Dr Lutfi juga menyatakan, hasil pemeriksaan UGD yang digunakan oleh ibu MAK untuk melaporkan kasus dugaan sodomi anaknya ke polisi baru pemeriksaan awal. Hotman Paris mengatakan, berdasarkan keterangan ahli, untuk menentukan ada tidaknya sodomi harus dilakukan pemeriksaan lanjutan dan hal itu tidak pernah dilakukan oleh ibu MAK.

"Dengan hasil pemeriksaan yang absurd itulah ibu MAK berkoar-koar tentang sodomi yang dialami anaknya ke polisi dan media.

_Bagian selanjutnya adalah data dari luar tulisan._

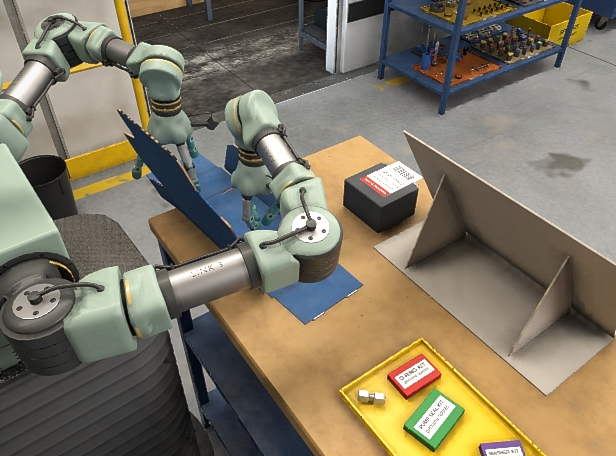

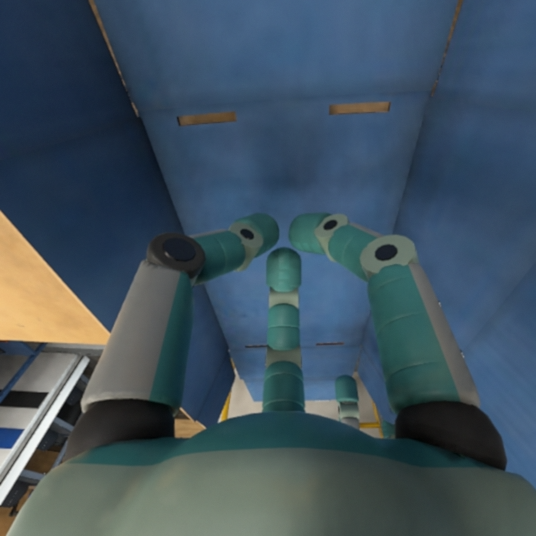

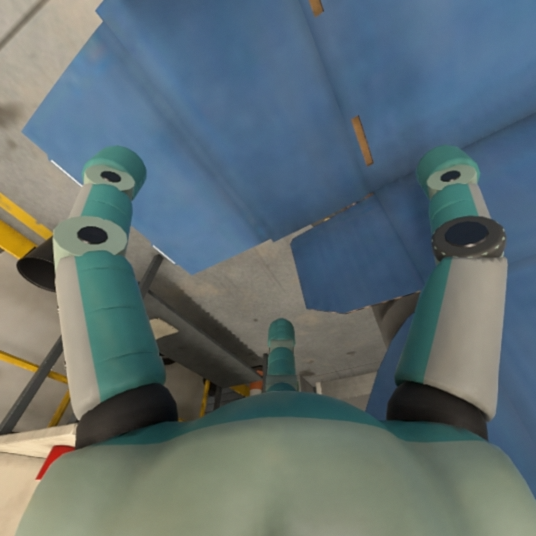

Padahal fakta medis dan fakta peristiwanya tidak pernah ada," imbuh Hotman.

Sandiaga Uno, salah satu orangtua siswa di JIS, mengaku terkejut mendengar putusan hakim yang dinilai banyak menyimpang dari fakta-fakta persidangan. "Saya sangat sedih mendengar semua cerita ini. Sekali lagi kita harus kecewa dan semakin tidak percaya dengan penegakan hukum di negeri yang kita cintai. Kasus ini merupakan pendzoliman dan kriminalisasi, tidak hanya kepada Neil dan Ferdi, tetapi juga kepada profesi guru. Kejadian ini dapat terjadi kepada siapa saja dan kapan saja, jika tuduhan-tuduhan yang dilontarkan hanya didasarkan oleh cerita dan laporan yang tidak berdasar dan bukti yang tidak sahih. Saya berharap Neil dan Ferdi akan terus berjuang untuk mendapatkan keadilannya, karena saya yakin mereka orang baik dan tidak bersalah," tegas Sandiaga.

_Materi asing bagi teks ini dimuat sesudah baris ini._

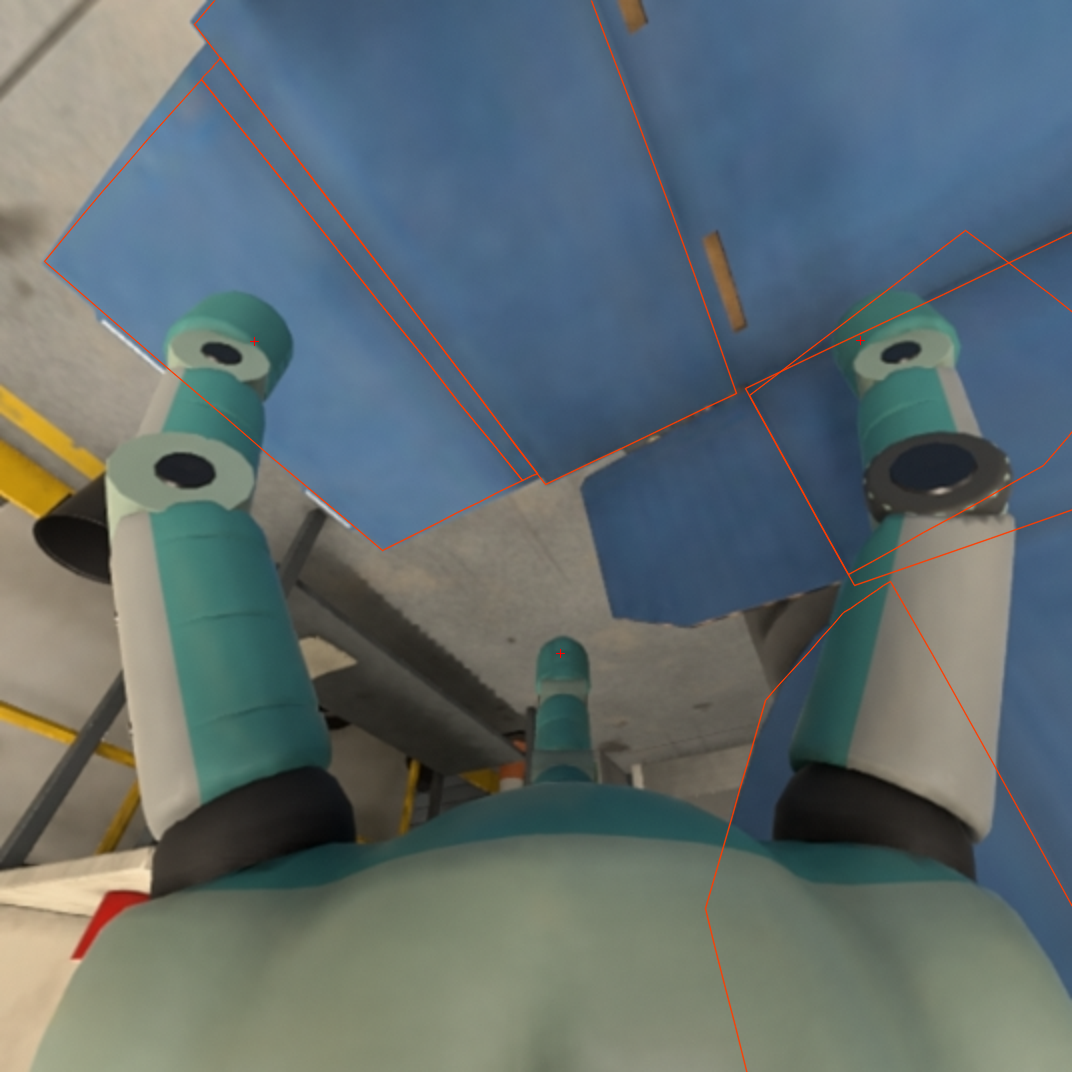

Sejak pertama kasus ini bergulir, menurut pihak JIS, memang banyak sekali ketidakwajaran yang muncul. Diantaranya, proses persidangan yang tertutup dan sangat membatasi akses publik untuk mendapatkan informasi. Majelis hakim pun melarang pihak-pihak terkait termasuk pengacara untuk memberikan informasi mengenai proses persidangan ke media. Padahal kasus ini menyangkut nasib guru dan institusi pendidikan yang sedang menjadi korban kriminalisasi dengan motif mendapatkan uang triliunan rupiah.

Bahkan pihak JIS juga mengungkapkan, seiring dengan pelaporan kasus dugaan tindak kekerasan seksual di JIS, ibu MAK yang berinisial TPW juga menggugat secara perdata JIS di PN Jakarta Selatan. Awalnya, nilai gugatan sebesar US$12 juta. Namun  kemudian, TPW meningkatkan tuntutannya menjadi US$125 juta atau senilai Rp1,5 triliun seiring dengan tuduhan keterlibatan dua guru JIS dalam kasus ini.

Tracy, istri Neil Bantleman, mengaku kecewa atas vonis terhadap suaminya. Dirinya yakin  Neil tidak pernah melakukan apa yang dikatakan hakim. Ada banyak kejanggalan kasus sejak dari tahap penyidikan sampai dengan persidangan dengan bukti-bukti yang lemah dan dipaksakan tidak menjadi perhatian hakim.

Begitu juga  cerita dan tuduhan yang tidak berdasar seakan sudah menjadi prasangka yang dipercaya telah terjadi, padahal banyak fakta yang membuktikan sebaliknya. "Saya dan suami akan terus berjuang mendapatkan kebenaran dan keadilan," kata Tracy.

Pihak JIS sendiri menegaskan akan tetap mendukung Neil dan Ferdi memperjuangkan keadilan mereka. Pihak sekolah juga berkeyakinan bahwa kasus pekerja kebersihan PT ISS dan dua guru JIS, tidak pernah terjadi. Semua cerita yang akhirnya menjadi dasar hakim untuk menghukum para pekerja kebersihan dan dua guru JIS hanya didasarkan pada opini publik yang sengaja didesain sejak awal.

"Kami tidak dapat memahami bagaimana keputusan tersebut dapat dibuat ketika tuduhan kasus ini sangat lemah dan tidak berdasar serta tidak didukung oleh bukti-bukti yang kuat. Kasus ini sangat dipaksakan dan merupakan fitnah kepada Neil dan Ferdi yang merupakan guru teladan yang dihormati dan sangatlah mendedikasikan hidupnya kepada pendidikan dan anak murid mereka," ujar Kepala Sekolah JIS Tim Carr.